October 19, 2020
Maintaining your privacy and security on the internet can be a slippery slope. Altering permissions slightly or letting your guard down by not carefully considering where you share your information, can lead to catastrophic results. Here are some helpful tips to help you identify potential traps and avoid falling for them.
Personal Info Leaks
Have you ever started filling out an online form and then changed your mind without hitting submit? You may have been signing up for an email list or thinking about ordering a product before you decided to back out. If you thought your information wasn’t shared, think again! Some companies use forms that capture your information in real time as you type it. These are called partial submissions.

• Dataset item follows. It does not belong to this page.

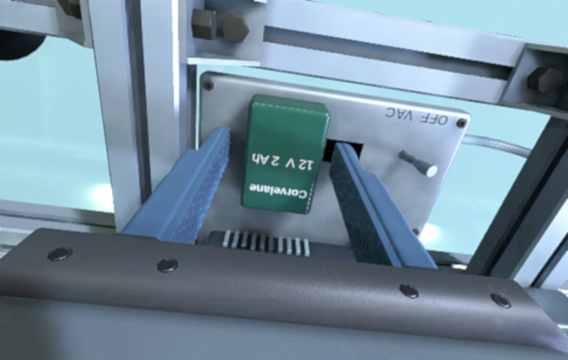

Partial submissions include the information collected from people who filled out part of a form but didn’t click the submit button. Why would a company do this? Partial submissions help a company
- Identify behavior patterns
- Capture lost leads
- Find out what makes people click away
- Gather more data
Not-So-Private Browsing
It’s important to know what is fact and fiction when it comes to using your browser’s privacy mode. “Private Browsing” on Mozilla Firefox, Opera, and Apple Safari, “Incognito Mode” on Google Chrome, and “InPrivate” on Microsoft Edge do provide some privacy benefits. However, there are some misconceptions regarding the protections that these services provide.
Things “Private Browsing” “Incognito Mode” and “InPrivate” DON’T do:
- Allow you to browse the web anonymously
- Prevent websites from identifying you
- Prevent your internet service provider, employer, school, etc. from seeing what websites you visit by tracking your IP address
Things “Private Browsing” “Incognito Mode” and “InPrivate” CAN do:
- Prevent your browser from storing the websites you visit
- Prevent storage of cookies, user names, passwords, etc.

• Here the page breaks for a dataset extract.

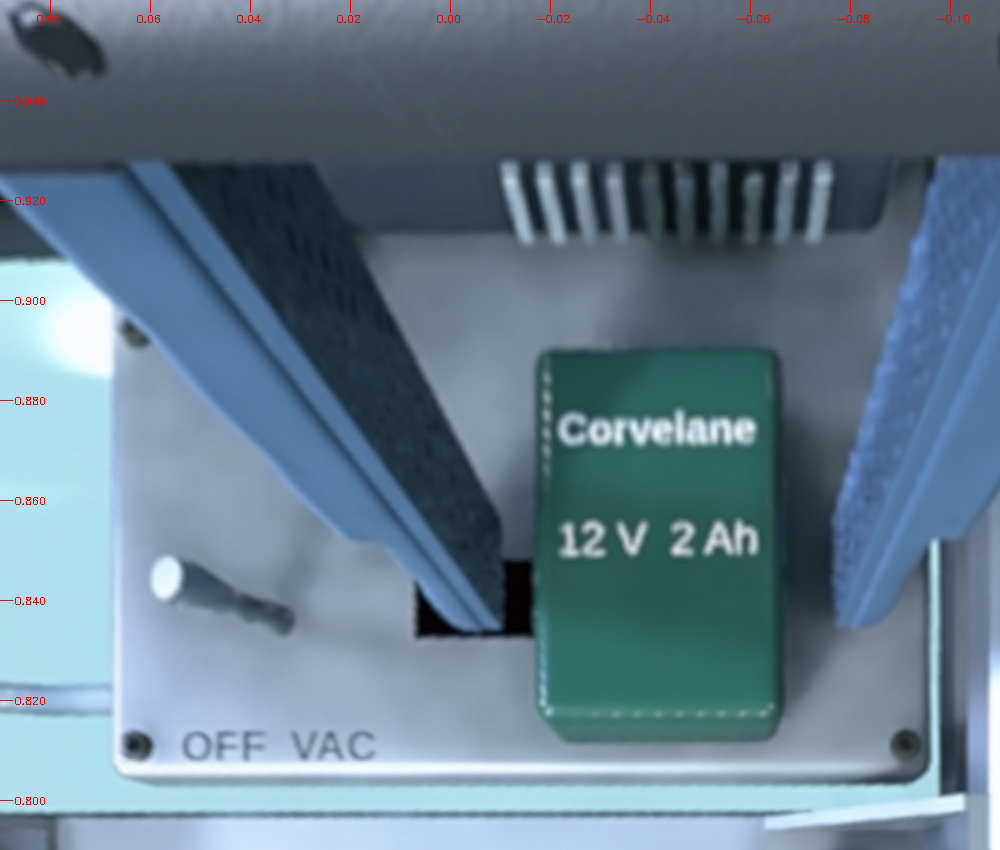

Bad Motives Behind Dark Patterns
Have you ever tried to unsubscribe from an annoying email list but couldn’t find the “unsubscribe” button? Or tried to cancel a subscription for a paid account but the option to cancel was nowhere to be found?

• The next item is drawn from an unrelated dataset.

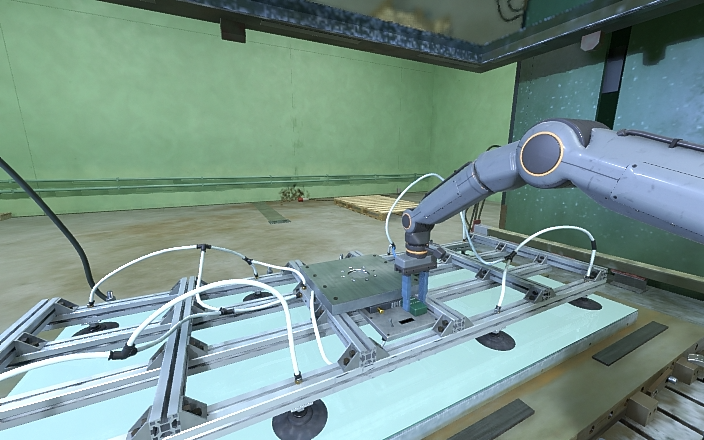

The term “dark patterns” is used to describe the subtle ways software can discourage behavior that's bad for the company or trick users into doing things they didn’t mean to do. For example, when you eventually found that “Unsubscribe” link, it was probably tucked away at the bottom of an email, and extremely low contrast, making it tough to see. This might seem like a small inconvenience or not a big deal, but companies profit greatly off of users who get so frustrated trying to cancel an account, unsubscribe, or change membership plans, they eventually give up and leave things as they are.